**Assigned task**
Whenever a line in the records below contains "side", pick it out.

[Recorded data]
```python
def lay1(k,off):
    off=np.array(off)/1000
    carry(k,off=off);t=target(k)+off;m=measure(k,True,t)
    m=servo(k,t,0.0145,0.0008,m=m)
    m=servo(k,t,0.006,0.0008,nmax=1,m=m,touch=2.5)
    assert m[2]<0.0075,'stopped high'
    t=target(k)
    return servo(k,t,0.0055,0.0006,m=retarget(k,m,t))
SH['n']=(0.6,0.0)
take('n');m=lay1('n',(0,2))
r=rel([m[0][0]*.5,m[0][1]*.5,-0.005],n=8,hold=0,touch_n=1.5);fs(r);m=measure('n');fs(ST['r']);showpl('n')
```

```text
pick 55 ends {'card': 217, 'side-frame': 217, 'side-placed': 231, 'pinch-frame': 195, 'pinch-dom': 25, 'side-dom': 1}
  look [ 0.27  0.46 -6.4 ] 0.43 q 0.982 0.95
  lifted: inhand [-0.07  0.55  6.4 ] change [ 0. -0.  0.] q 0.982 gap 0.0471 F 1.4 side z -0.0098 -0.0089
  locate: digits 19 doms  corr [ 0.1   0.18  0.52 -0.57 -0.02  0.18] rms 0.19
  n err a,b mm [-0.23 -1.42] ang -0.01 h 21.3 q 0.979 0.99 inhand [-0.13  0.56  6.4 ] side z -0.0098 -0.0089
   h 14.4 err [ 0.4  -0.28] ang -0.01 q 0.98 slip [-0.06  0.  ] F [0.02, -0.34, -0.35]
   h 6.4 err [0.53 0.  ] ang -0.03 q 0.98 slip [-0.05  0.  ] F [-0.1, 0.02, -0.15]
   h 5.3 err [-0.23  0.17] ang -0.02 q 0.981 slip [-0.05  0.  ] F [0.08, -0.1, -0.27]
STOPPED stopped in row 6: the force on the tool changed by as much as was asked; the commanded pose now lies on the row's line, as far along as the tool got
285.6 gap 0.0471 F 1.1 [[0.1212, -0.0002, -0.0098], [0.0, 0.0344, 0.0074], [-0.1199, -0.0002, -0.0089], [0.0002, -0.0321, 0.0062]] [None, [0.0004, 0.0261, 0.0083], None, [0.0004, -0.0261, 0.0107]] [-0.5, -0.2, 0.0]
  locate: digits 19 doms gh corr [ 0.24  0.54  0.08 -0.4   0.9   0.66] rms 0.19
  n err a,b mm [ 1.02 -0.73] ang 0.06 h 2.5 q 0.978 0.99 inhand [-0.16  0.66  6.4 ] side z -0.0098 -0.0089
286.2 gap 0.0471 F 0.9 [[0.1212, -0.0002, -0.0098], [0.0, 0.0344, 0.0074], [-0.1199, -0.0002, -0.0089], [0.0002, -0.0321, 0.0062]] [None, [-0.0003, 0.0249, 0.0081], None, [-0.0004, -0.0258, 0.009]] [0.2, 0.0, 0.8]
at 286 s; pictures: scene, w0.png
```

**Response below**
pick 55 ends {'card': 217, 'side-frame': 217, 'side-placed': 231, 'pinch-frame': 195, 'pinch-dom': 25, 'side-dom': 1}
  lifted: inhand [-0.07  0.55  6.4 ] change [ 0. -0.  0.] q 0.982 gap 0.0471 F 1.4 side z -0.0098 -0.0089
  n err a,b mm [-0.23 -1.42] ang -0.01 h 21.3 q 0.979 0.99 inhand [-0.13  0.56  6.4 ] side z -0.0098 -0.0089
  n err a,b mm [ 1.02 -0.73] ang 0.06 h 2.5 q 0.978 0.99 inhand [-0.16  0.66  6.4 ] side z -0.0098 -0.0089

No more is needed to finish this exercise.